Here’s a graph of pain intensity over the 28-day experiment. Here’s how the drug worked: not much better than doing nothing. But, the cabbage worked better. Overall, the study “found that a 4-week application of cabbage leaves was more effective than usual care with respect to pain, functional disability, and quality of life. It was, however, not in the final analysis superior to a 4-week application of topical medication.” But, hey, cabbage leaves are safe, “can be used in the longer term.” So, why not give them a try?

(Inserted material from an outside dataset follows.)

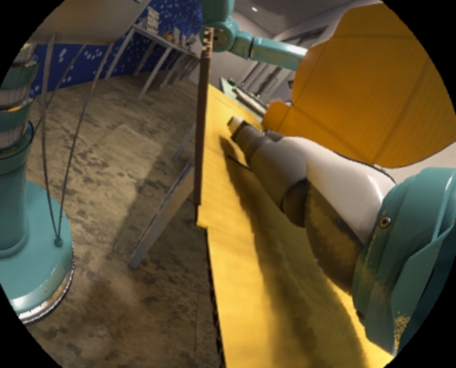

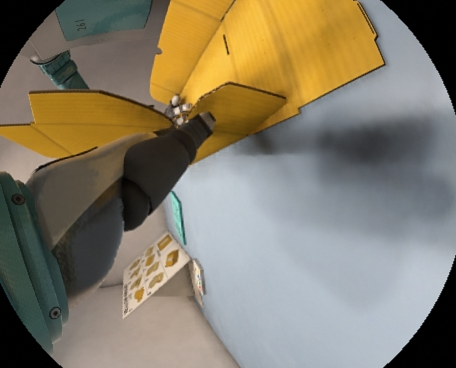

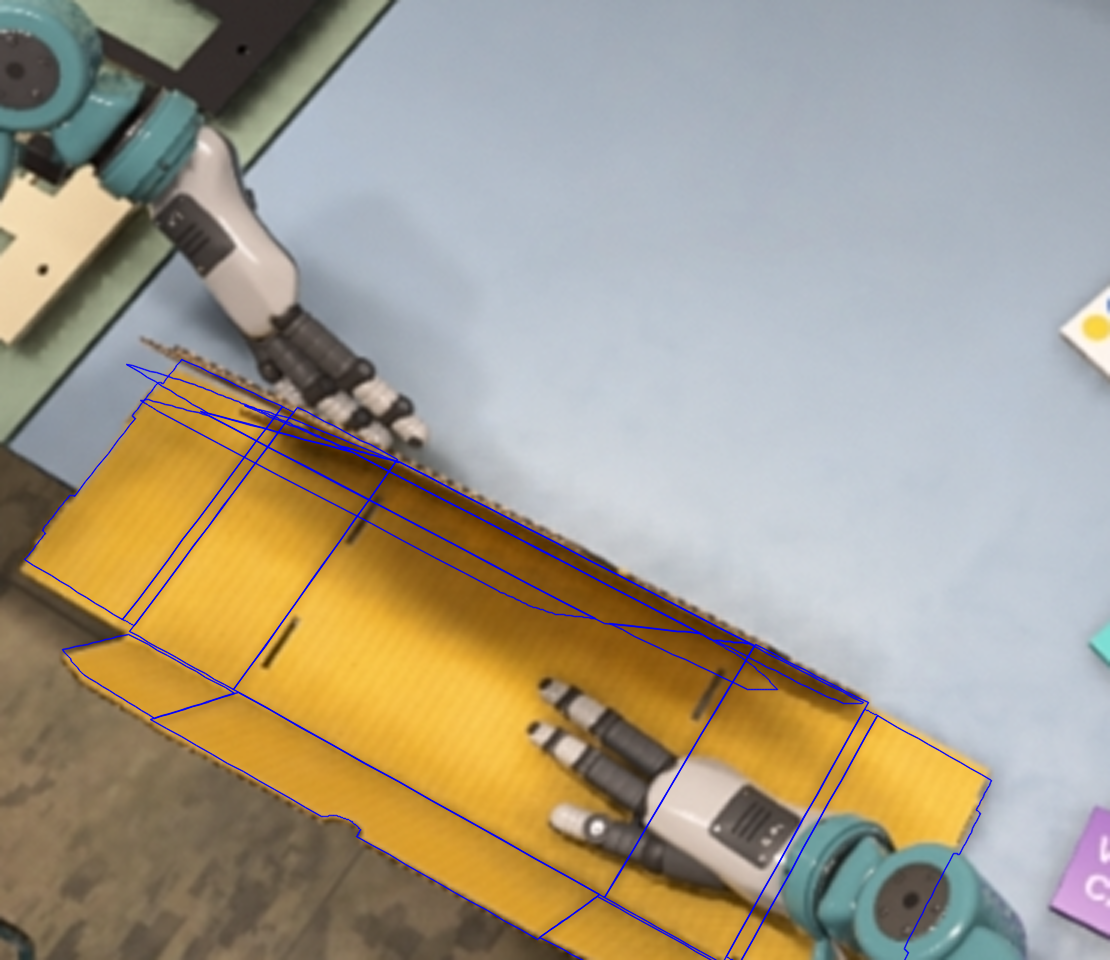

It also wouldn’t hurt if you ate some as well, as cabbage may have internal anti-inflammatory potential as well. The anti-inflammatory effects may explain the health benefits of cabbage family vegetables. Not just potent anti-inflammatory effects in petri dishes, but in people. Ten days of broccoli consumption in smokers cut CRP levels 40%! Okay, but what about for arthritis?

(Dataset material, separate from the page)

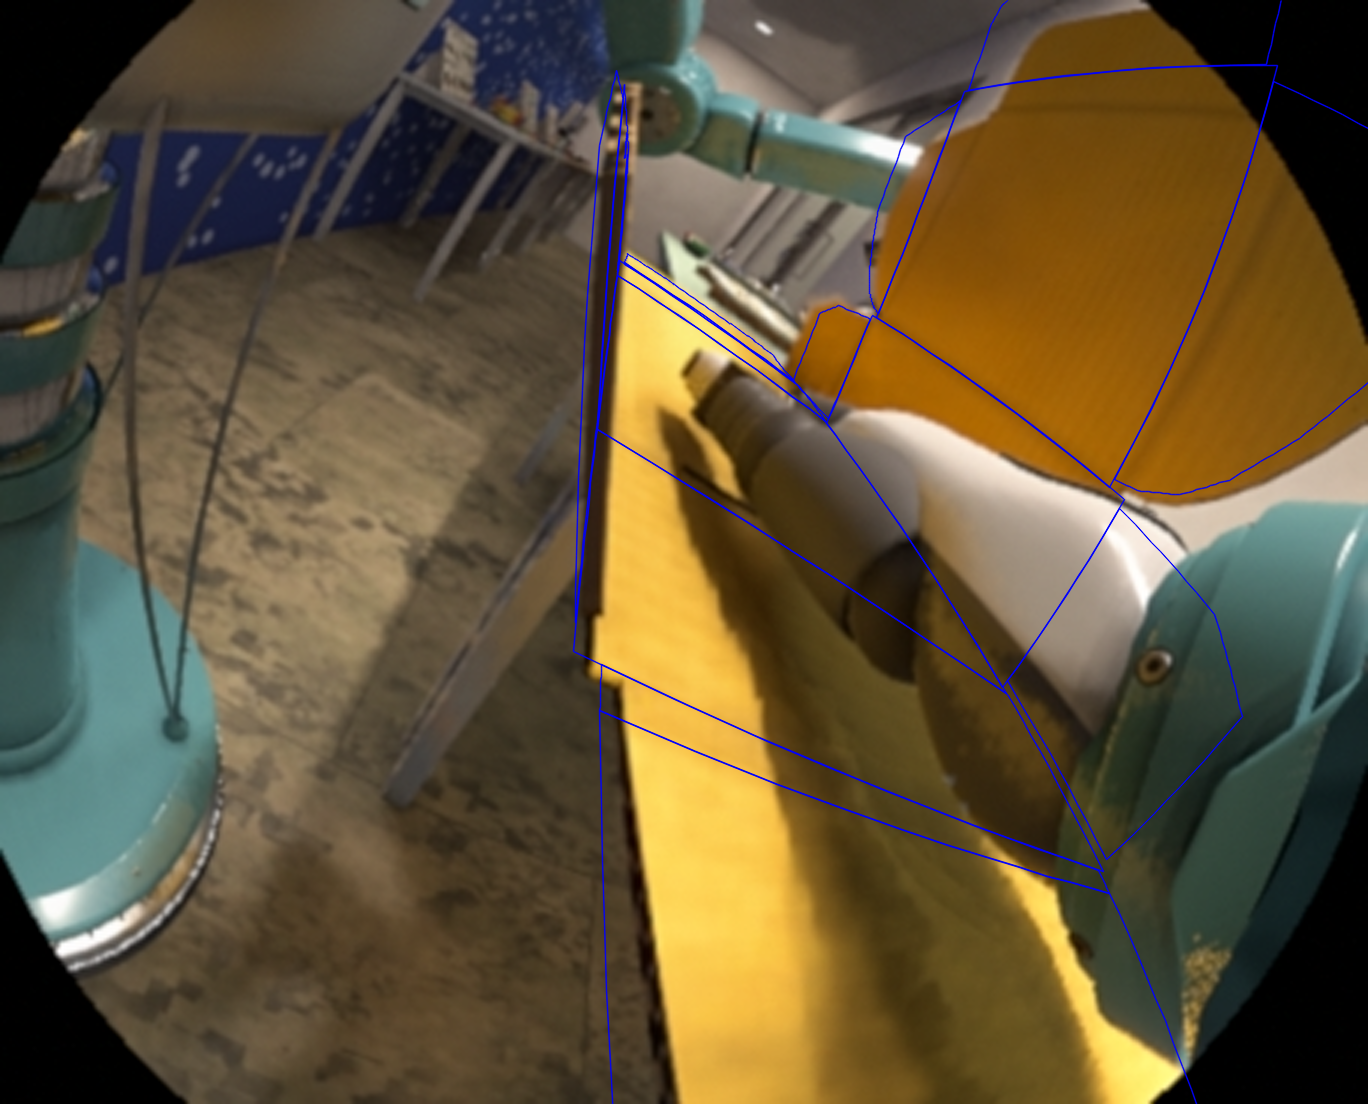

In vitro, sulforaphane, the magic cabbage chemical, “protects cartilage from destruction,” suggesting that a high-cabbage or broccoli family vegetable diet “may be a useful measure either to prevent or to slow the progression of osteoarthritis.” But, even if sulforaphane can protect cartilage cells in a petri dish, how do we even know the compound makes it into the joint when we eat it? I mean, no one’s ever done a study where you like have people eat broccoli, and then stick a needle in their knee joint to check. No one, that is… until now.
And, sulforaphane was indeed detected in the synovial fluid of 40 patients with osteoarthritis “following broccoli consumption,” followed by significant epigenetic changes of gene expression within the joint. The next step is to see if it can actually improve the disease.